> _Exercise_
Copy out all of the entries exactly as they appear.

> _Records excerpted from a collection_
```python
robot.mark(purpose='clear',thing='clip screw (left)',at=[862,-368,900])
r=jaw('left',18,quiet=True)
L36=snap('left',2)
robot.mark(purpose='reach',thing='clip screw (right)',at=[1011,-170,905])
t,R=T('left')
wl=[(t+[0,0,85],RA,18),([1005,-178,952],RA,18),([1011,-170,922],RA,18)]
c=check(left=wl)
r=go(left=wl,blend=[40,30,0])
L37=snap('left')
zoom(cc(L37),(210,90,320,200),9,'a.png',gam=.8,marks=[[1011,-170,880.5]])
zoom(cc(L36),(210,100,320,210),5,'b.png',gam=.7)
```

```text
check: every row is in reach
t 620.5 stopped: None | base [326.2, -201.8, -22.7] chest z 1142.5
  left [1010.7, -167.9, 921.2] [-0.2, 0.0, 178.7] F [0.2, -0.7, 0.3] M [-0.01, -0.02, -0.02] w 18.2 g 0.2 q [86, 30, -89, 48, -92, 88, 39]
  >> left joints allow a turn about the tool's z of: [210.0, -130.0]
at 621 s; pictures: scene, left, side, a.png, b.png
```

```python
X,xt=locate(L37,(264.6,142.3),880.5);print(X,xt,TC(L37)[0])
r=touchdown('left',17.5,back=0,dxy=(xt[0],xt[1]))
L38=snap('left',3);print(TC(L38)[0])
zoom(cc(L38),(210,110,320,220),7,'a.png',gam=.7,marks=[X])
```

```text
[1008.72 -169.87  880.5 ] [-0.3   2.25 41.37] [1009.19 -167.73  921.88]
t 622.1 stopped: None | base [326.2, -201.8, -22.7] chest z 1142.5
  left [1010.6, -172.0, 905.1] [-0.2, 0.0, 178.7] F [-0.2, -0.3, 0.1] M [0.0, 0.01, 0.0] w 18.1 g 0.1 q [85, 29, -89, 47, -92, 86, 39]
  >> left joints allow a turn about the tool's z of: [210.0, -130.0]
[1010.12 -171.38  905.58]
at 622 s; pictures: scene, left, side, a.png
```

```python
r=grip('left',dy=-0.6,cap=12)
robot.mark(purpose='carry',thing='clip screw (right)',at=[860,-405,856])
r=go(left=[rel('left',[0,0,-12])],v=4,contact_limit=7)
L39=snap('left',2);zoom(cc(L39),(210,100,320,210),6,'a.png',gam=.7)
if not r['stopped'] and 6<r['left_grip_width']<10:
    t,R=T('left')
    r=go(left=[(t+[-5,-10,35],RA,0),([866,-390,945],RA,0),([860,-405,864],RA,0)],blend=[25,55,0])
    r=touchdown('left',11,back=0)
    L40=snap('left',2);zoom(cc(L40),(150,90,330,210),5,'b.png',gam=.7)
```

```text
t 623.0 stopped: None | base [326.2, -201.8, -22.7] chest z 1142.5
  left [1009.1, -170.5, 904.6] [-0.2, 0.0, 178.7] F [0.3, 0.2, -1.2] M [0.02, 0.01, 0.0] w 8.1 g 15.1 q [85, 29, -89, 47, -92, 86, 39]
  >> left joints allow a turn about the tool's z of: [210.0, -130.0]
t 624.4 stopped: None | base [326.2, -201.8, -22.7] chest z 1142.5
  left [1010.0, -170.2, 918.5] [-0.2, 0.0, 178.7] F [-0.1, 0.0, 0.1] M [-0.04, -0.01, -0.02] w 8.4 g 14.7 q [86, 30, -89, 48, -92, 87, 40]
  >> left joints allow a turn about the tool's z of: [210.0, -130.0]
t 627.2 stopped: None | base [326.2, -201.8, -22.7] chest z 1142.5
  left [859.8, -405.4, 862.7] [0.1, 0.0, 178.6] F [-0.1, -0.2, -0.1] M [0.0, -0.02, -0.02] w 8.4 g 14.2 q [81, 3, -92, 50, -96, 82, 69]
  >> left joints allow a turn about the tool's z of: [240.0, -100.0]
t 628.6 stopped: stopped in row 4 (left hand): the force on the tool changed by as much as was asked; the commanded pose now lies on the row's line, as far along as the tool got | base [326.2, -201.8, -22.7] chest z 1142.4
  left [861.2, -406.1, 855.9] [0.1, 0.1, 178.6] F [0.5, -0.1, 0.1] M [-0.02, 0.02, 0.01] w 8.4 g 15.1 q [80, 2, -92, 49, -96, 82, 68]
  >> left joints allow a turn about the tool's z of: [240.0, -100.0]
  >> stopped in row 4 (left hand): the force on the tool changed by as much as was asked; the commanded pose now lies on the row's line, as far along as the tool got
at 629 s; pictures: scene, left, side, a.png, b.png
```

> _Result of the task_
```python
robot.mark(purpose='clear',thing='clip screw (left)',at=[862,-368,900])
r=jaw('left',18,quiet=True)
L36=snap('left',2)
robot.mark(purpose='reach',thing='clip screw (right)',at=[1011,-170,905])
t,R=T('left')
wl=[(t+[0,0,85],RA,18),([1005,-178,952],RA,18),([1011,-170,922],RA,18)]
c=check(left=wl)
r=go(left=wl,blend=[40,30,0])
L37=snap('left')
zoom(cc(L37),(210,90,320,200),9,'a.png',gam=.8,marks=[[1011,-170,880.5]])
zoom(cc(L36),(210,100,320,210),5,'b.png',gam=.7)
```

```text
check: every row is in reach
t 620.5 stopped: None | base [326.2, -201.8, -22.7] chest z 1142.5
  left [1010.7, -167.9, 921.2] [-0.2, 0.0, 178.7] F [0.2, -0.7, 0.3] M [-0.01, -0.02, -0.02] w 18.2 g 0.2 q [86, 30, -89, 48, -92, 88, 39]
  >> left joints allow a turn about the tool's z of: [210.0, -130.0]
at 621 s; pictures: scene, left, side, a.png, b.png
```

```python
X,xt=locate(L37,(264.6,142.3),880.5);print(X,xt,TC(L37)[0])
r=touchdown('left',17.5,back=0,dxy=(xt[0],xt[1]))
L38=snap('left',3);print(TC(L38)[0])
zoom(cc(L38),(210,110,320,220),7,'a.png',gam=.7,marks=[X])
```

```text
[1008.72 -169.87  880.5 ] [-0.3   2.25 41.37] [1009.19 -167.73  921.88]
t 622.1 stopped: None | base [326.2, -201.8, -22.7] chest z 1142.5
  left [1010.6, -172.0, 905.1] [-0.2, 0.0, 178.7] F [-0.2, -0.3, 0.1] M [0.0, 0.01, 0.0] w 18.1 g 0.1 q [85, 29, -89, 47, -92, 86, 39]
  >> left joints allow a turn about the tool's z of: [210.0, -130.0]
[1010.12 -171.38  905.58]
at 622 s; pictures: scene, left, side, a.png
```

```python
r=grip('left',dy=-0.6,cap=12)
robot.mark(purpose='carry',thing='clip screw (right)',at=[860,-405,856])
r=go(left=[rel('left',[0,0,-12])],v=4,contact_limit=7)
L39=snap('left',2);zoom(cc(L39),(210,100,320,210),6,'a.png',gam=.7)
if not r['stopped'] and 6<r['left_grip_width']<10:
    t,R=T('left')
    r=go(left=[(t+[-5,-10,35],RA,0),([866,-390,945],RA,0),([860,-405,864],RA,0)],blend=[25,55,0])
    r=touchdown('left',11,back=0)
    L40=snap('left',2);zoom(cc(L40),(150,90,330,210),5,'b.png',gam=.7)
```

```text
t 623.0 stopped: None | base [326.2, -201.8, -22.7] chest z 1142.5
  left [1009.1, -170.5, 904.6] [-0.2, 0.0, 178.7] F [0.3, 0.2, -1.2] M [0.02, 0.01, 0.0] w 8.1 g 15.1 q [85, 29, -89, 47, -92, 86, 39]
  >> left joints allow a turn about the tool's z of: [210.0, -130.0]
t 624.4 stopped: None | base [326.2, -201.8, -22.7] chest z 1142.5
  left [1010.0, -170.2, 918.5] [-0.2, 0.0, 178.7] F [-0.1, 0.0, 0.1] M [-0.04, -0.01, -0.02] w 8.4 g 14.7 q [86, 30, -89, 48, -92, 87, 40]
  >> left joints allow a turn about the tool's z of: [210.0, -130.0]
t 627.2 stopped: None | base [326.2, -201.8, -22.7] chest z 1142.5
  left [859.8, -405.4, 862.7] [0.1, 0.0, 178.6] F [-0.1, -0.2, -0.1] M [0.0, -0.02, -0.02] w 8.4 g 14.2 q [81, 3, -92, 50, -96, 82, 69]
  >> left joints allow a turn about the tool's z of: [240.0, -100.0]
t 628.6 stopped: stopped in row 4 (left hand): the force on the tool changed by as much as was asked; the commanded pose now lies on the row's line, as far along as the tool got | base [326.2, -201.8, -22.7] chest z 1142.4
  left [861.2, -406.1, 855.9] [0.1, 0.1, 178.6] F [0.5, -0.1, 0.1] M [-0.02, 0.02, 0.01] w 8.4 g 15.1 q [80, 2, -92, 49, -96, 82, 68]
  >> left joints allow a turn about the tool's z of: [240.0, -100.0]
  >> stopped in row 4 (left hand): the force on the tool changed by as much as was asked; the commanded pose now lies on the row's line, as far along as the tool got
at 629 s; pictures: scene, left, side, a.png, b.png
```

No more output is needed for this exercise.